While those kinds of drugs often contain toxic ingredients, the more common problem is that they don't work, the report noted. For example, poor-quality drugs have led to the rise of drug-resistant tuberculosis, and drug-resistant staphylococcus infections are appearing in India, Latin America and sub-Saharan Africa. Citing the Pharmaceutical Security Institute—a network of 25 pharmaceutical companies' security divisions—the report noted that the illegal trade and manufacture of medications affected at least 124 countries in 2011, with developing countries hit hardest.
Consequently, the IOM said the World Health Assembly (the decisionmaking arm of the World Health Organization) should work with the United Nations Office on Drugs and Crime and the World Customs Organization to establish a transparent process for developing a code of practice on falsified and substandard medicines. That code should include guidelines on surveillance, regulation and law enforcement, and it should enable states and the international community to both prevent and respond to drug-quality problems.
Meanwhile, the report found secondary wholesalers to be the weakest link in the U.S. drug distribution chain. “What we're seeing in the United States—and doubly so in developing countries—is a race to the bottom,” Lawrence Gostin, director of the WHO's Collaborating Center on Public Health Law and Human Rights, said in a news release about the report. “Unscrupulous drug suppliers seek the state or country with the weakest regulatory and law enforcement standards. We need to encourage a status competition for the finest regulatory oversight.”

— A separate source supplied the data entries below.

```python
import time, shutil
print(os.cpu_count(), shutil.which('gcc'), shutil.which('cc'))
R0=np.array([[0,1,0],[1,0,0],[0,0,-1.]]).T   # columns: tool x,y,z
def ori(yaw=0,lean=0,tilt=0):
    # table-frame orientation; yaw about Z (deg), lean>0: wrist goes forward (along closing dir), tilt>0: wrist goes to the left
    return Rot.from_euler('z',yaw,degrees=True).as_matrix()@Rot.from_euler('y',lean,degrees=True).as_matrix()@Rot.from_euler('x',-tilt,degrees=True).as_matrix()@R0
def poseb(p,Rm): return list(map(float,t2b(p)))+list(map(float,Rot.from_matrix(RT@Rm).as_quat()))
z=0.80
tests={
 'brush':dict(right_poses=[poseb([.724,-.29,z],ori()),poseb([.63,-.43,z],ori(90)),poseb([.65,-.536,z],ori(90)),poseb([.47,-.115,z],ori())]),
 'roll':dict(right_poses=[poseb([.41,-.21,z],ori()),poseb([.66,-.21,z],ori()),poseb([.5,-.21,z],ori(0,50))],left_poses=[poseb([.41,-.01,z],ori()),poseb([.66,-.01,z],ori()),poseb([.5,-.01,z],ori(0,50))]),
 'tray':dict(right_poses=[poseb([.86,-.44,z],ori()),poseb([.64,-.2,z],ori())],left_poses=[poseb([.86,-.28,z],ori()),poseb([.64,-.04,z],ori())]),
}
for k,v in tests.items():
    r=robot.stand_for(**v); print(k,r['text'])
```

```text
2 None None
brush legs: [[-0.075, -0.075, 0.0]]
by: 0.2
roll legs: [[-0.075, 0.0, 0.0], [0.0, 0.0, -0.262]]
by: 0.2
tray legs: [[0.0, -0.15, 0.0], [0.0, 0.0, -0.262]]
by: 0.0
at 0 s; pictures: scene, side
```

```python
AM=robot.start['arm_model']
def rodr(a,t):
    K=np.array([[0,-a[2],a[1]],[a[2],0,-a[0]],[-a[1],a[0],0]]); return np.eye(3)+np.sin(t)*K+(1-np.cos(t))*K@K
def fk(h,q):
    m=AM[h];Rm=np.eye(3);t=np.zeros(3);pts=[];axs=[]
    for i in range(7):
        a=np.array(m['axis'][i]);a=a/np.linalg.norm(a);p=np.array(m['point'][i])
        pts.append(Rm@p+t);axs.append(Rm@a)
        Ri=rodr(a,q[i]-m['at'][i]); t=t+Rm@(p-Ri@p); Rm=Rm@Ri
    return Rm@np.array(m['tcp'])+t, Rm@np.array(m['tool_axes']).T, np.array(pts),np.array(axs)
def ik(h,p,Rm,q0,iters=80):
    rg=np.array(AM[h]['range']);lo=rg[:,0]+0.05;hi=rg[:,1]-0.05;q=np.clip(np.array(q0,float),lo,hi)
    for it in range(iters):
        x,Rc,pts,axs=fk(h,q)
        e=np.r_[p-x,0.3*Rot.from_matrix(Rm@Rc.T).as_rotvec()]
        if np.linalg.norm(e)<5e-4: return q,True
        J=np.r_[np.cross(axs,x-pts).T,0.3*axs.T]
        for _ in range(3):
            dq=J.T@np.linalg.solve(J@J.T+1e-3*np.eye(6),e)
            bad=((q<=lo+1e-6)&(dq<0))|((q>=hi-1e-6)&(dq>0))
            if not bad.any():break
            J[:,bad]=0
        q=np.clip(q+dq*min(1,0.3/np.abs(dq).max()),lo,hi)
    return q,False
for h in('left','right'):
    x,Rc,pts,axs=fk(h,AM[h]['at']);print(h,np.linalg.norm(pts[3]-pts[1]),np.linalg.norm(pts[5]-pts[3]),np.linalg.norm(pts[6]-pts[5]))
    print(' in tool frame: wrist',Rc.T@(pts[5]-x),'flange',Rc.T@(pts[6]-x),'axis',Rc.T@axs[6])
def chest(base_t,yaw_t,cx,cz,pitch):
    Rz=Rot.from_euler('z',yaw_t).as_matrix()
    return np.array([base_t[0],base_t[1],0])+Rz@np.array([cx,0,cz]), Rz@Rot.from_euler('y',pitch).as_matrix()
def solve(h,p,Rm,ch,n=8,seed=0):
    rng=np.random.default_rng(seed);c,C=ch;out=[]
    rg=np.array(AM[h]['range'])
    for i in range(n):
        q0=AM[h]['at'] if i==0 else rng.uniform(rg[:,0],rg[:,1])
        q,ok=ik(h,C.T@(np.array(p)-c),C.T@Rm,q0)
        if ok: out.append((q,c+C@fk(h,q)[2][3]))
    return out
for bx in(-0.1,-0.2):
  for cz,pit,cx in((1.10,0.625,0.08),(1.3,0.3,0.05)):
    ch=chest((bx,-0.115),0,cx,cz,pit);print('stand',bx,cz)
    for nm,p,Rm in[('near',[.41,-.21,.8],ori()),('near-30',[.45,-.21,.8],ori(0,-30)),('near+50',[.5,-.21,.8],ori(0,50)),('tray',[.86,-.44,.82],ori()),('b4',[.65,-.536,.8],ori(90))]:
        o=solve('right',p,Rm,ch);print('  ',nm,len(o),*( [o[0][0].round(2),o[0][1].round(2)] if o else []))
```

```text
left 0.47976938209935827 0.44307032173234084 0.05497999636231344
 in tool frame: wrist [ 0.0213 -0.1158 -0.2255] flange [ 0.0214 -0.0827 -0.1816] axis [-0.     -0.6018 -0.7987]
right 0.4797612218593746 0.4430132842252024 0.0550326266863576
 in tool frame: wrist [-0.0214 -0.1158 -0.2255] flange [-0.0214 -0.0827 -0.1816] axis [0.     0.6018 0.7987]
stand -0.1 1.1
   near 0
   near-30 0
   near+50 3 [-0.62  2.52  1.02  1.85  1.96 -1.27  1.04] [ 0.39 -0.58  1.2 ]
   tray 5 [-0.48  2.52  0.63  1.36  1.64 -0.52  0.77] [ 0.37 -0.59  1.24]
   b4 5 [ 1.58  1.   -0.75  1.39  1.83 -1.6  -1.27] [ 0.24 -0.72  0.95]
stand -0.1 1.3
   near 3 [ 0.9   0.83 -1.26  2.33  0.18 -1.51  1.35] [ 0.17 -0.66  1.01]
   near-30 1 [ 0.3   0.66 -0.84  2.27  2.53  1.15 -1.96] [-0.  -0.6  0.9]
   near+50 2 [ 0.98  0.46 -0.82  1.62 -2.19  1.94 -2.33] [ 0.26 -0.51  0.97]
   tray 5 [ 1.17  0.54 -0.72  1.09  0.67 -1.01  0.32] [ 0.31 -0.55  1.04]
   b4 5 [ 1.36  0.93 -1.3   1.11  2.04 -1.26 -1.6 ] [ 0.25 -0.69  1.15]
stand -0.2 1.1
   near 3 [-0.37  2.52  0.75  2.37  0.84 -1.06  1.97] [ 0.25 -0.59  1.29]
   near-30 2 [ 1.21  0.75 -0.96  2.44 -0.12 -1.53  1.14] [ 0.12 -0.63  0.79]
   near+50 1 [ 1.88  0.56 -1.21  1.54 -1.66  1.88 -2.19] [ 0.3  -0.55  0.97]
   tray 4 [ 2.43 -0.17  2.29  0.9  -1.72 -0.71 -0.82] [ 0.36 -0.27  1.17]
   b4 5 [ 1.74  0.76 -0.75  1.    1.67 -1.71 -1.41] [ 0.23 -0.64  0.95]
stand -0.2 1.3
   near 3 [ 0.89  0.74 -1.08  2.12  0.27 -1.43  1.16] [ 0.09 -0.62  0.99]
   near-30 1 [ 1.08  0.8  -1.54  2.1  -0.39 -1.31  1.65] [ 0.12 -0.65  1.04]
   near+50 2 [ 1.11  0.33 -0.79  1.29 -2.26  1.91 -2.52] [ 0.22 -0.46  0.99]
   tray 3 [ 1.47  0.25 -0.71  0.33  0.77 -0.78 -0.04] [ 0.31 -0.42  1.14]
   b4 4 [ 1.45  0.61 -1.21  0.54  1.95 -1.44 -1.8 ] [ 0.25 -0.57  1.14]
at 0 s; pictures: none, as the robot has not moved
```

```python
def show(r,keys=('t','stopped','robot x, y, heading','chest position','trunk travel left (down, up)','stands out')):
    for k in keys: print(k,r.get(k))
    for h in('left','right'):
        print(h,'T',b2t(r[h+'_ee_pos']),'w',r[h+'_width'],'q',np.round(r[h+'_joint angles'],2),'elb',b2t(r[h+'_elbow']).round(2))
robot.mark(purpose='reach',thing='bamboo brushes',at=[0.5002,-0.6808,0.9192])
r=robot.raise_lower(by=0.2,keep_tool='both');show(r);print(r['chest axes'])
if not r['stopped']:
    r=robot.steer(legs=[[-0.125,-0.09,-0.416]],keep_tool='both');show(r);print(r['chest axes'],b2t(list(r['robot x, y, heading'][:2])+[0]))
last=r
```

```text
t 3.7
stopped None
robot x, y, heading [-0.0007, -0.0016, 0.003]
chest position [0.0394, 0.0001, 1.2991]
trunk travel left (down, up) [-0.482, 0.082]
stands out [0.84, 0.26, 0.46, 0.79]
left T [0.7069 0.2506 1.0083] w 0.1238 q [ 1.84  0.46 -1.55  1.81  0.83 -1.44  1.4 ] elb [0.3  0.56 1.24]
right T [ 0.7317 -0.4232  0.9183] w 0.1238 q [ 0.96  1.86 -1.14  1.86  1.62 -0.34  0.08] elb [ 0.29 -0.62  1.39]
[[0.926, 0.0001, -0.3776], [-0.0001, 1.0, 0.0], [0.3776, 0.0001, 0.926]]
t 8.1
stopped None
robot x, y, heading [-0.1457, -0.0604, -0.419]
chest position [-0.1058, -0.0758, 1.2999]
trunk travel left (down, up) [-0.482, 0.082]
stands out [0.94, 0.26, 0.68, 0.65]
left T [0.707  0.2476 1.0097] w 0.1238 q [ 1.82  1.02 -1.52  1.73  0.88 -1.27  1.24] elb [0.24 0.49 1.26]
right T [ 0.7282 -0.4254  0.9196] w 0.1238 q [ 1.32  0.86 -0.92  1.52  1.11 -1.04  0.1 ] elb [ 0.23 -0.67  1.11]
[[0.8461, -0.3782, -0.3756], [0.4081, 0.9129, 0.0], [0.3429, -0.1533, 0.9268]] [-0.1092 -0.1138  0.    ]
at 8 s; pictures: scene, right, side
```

The IOM recommends that state licensing boards only license wholesalers and distributors that meet the National Association of Boards of Pharmacy accreditation standards, and that the FDA—together with state licensing boards—should establish a public database to share information on suspended and revoked wholesale licenses. It also recommends that Congress authorize and fund the FDA to establish a track-and-trace system that would give each product a unique identifier. Until then, the FDA should set up working groups of stakeholders that include the International Federation of Pharmaceutical Manufacturers and Associations and the Generic Pharmaceutical Association to promote voluntary tracking and tracing for all supply-chain players.
“This new report reiterates what we have long known: the infiltration of our global supply chain with dangerous, illegitimate drugs is a serious public health problem,” Rep. Henry Waxman (D-Calif.), ranking member of the House Energy and Commerce Committee, said in a statement. “California has already passed a law to require individual units of drugs to be accounted for at each step along the supply chain. I hope we can pass a law at the federal level that provides the same level of protection as California's model legislation.”
Last fall, Waxman and other members of the Energy and Commerce Oversight and Investigations Subcommittee questioned FDA Administrator Margaret Hamburg about why the agency didn't do more to prevent a deadly fungal meningitis outbreak linked to a contaminated injectable steroid at the New England Compounding Center in Framingham, Mass. The IOM report cited the company's “negligent production” in the report.